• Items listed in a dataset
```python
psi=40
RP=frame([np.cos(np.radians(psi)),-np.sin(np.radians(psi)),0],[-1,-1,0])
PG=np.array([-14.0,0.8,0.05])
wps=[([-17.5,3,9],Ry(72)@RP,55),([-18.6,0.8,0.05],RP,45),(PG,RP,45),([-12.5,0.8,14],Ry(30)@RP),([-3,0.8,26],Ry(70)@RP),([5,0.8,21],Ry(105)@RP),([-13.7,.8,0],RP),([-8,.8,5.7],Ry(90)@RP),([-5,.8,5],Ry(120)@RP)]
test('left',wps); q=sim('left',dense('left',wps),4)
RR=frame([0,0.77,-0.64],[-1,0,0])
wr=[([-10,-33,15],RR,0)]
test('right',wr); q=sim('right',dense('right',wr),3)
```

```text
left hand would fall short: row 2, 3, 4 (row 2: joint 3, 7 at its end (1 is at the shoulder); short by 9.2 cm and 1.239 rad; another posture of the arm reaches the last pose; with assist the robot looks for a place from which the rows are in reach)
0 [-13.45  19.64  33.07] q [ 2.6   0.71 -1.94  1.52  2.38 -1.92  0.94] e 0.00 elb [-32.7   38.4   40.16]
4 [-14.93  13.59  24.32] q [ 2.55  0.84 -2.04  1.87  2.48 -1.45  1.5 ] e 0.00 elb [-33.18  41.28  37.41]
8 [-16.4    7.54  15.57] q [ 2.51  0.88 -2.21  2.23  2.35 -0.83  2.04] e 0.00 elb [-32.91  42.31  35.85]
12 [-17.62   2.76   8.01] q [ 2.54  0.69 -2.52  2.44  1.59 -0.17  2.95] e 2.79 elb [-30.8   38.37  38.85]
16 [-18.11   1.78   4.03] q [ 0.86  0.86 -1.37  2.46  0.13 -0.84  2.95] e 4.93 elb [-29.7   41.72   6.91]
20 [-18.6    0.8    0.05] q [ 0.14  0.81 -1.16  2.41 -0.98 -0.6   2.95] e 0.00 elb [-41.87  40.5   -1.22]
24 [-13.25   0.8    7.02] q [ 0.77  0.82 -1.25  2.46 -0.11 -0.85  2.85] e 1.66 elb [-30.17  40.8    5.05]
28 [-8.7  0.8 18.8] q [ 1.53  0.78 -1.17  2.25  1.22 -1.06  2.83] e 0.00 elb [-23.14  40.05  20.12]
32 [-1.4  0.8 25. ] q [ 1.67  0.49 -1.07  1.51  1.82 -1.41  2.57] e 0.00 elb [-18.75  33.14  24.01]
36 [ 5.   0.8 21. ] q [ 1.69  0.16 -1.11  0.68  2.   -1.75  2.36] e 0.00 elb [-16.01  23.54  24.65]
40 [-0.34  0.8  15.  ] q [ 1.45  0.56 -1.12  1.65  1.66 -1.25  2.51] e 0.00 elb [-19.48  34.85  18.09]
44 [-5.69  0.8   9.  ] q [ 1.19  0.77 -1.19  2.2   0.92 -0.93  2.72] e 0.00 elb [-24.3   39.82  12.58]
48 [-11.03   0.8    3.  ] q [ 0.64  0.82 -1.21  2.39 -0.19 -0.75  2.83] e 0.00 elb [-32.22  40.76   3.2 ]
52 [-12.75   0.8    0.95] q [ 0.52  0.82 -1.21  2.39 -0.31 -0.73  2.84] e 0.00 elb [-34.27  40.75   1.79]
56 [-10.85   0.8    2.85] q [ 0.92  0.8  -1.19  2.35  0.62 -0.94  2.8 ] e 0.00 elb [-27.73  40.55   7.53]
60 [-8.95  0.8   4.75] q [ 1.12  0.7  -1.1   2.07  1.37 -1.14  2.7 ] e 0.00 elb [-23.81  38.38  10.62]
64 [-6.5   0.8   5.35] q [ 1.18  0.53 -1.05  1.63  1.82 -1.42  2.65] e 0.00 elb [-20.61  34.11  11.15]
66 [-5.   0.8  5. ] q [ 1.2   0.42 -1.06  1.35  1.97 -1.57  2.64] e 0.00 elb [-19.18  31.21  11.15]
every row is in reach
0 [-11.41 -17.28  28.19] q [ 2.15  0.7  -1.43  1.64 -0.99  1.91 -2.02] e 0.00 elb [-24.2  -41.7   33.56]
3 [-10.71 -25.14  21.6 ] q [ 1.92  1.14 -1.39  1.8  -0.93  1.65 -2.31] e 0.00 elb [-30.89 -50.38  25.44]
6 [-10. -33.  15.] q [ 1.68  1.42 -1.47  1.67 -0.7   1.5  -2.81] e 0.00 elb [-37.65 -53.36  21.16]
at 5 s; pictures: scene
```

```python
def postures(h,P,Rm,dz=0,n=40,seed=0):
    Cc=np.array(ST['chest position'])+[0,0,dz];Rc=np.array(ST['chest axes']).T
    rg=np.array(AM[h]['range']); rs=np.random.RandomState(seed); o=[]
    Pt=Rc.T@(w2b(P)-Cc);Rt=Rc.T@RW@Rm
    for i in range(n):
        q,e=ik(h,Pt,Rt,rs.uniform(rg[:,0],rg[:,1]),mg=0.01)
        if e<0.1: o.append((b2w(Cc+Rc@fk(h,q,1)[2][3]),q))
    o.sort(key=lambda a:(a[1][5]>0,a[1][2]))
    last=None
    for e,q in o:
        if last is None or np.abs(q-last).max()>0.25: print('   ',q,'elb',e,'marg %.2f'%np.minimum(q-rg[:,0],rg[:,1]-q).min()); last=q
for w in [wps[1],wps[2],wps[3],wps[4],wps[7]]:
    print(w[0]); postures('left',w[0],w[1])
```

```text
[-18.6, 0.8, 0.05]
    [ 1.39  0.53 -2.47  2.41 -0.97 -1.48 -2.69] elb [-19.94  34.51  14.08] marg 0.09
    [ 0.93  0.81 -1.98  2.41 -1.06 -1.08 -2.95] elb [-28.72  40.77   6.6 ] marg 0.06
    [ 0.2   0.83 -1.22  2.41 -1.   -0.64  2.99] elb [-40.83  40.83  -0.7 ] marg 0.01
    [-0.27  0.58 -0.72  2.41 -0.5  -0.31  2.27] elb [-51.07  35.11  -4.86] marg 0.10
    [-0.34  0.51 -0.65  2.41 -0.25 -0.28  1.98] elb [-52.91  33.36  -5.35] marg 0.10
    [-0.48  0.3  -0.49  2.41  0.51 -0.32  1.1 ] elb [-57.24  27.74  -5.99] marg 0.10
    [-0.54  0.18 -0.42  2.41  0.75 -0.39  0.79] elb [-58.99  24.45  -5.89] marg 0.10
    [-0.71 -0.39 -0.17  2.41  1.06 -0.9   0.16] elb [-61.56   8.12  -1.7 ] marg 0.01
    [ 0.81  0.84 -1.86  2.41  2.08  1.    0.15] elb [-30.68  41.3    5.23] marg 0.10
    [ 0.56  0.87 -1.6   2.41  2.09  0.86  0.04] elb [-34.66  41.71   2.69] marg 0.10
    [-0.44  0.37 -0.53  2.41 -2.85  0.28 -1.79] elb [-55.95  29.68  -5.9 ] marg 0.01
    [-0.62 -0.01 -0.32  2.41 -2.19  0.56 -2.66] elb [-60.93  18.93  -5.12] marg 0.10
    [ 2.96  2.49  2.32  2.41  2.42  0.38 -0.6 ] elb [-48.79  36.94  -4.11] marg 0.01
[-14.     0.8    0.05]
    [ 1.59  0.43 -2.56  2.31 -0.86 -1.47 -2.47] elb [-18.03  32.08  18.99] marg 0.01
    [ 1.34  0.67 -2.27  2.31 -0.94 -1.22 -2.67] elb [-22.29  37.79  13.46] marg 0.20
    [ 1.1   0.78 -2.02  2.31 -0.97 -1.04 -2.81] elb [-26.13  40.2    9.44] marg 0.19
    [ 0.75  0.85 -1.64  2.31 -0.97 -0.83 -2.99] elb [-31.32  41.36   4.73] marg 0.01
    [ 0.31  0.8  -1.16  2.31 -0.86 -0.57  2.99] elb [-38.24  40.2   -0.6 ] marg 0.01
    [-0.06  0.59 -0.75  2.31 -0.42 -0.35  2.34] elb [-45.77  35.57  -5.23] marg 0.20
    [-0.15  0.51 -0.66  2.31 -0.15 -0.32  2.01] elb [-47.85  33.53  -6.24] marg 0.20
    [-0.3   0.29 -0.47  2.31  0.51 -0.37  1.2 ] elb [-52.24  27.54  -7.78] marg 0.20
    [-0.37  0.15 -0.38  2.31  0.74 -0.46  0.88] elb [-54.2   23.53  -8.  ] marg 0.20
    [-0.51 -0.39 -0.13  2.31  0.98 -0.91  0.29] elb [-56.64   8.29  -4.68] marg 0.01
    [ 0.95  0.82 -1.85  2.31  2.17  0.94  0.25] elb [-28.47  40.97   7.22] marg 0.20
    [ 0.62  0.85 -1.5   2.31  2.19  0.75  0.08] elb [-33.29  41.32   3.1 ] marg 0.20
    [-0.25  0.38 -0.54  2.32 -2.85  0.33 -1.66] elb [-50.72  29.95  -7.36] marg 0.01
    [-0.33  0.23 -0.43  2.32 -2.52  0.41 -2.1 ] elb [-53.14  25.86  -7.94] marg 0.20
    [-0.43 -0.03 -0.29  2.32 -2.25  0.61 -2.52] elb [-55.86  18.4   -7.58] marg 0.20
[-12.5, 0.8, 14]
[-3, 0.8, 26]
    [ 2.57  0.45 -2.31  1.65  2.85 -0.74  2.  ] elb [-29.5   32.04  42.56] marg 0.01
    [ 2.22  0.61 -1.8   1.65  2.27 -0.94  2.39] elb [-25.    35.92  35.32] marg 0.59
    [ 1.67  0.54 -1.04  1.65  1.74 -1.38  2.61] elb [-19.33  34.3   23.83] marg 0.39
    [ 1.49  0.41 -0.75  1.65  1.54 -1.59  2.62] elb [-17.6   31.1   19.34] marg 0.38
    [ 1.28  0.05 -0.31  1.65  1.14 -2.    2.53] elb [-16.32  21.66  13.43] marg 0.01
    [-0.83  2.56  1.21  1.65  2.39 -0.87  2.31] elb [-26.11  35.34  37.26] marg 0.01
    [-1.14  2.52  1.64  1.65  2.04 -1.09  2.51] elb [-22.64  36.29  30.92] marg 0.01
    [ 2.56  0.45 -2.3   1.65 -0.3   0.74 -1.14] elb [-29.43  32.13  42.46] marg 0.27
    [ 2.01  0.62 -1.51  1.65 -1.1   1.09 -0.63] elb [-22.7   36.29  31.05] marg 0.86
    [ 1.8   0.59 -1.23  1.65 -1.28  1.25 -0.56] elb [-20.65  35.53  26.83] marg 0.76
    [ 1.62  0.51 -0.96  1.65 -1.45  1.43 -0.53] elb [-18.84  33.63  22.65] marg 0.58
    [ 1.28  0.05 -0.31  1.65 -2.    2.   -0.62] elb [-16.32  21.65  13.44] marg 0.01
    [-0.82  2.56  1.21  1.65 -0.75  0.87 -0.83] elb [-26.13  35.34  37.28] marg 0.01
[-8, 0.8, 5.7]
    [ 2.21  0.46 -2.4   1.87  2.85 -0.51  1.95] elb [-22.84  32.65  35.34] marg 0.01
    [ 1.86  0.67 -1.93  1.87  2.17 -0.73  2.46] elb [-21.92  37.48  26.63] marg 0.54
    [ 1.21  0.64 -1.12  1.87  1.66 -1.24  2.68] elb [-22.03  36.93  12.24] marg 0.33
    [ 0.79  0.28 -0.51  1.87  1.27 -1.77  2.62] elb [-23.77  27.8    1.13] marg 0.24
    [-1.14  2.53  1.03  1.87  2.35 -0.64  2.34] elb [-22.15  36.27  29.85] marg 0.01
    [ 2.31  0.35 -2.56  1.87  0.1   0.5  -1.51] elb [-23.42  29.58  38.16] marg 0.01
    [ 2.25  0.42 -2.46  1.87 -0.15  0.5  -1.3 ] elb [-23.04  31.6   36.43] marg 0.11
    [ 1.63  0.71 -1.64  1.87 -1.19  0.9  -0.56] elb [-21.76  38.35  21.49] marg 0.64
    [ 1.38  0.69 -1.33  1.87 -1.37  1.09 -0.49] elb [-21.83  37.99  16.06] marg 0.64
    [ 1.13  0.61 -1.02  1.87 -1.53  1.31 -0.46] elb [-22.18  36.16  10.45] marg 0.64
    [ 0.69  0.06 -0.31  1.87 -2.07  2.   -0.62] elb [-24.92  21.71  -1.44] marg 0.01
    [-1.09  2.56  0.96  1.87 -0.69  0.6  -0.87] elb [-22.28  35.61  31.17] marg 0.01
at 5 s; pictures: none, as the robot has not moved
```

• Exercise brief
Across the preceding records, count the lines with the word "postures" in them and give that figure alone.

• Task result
2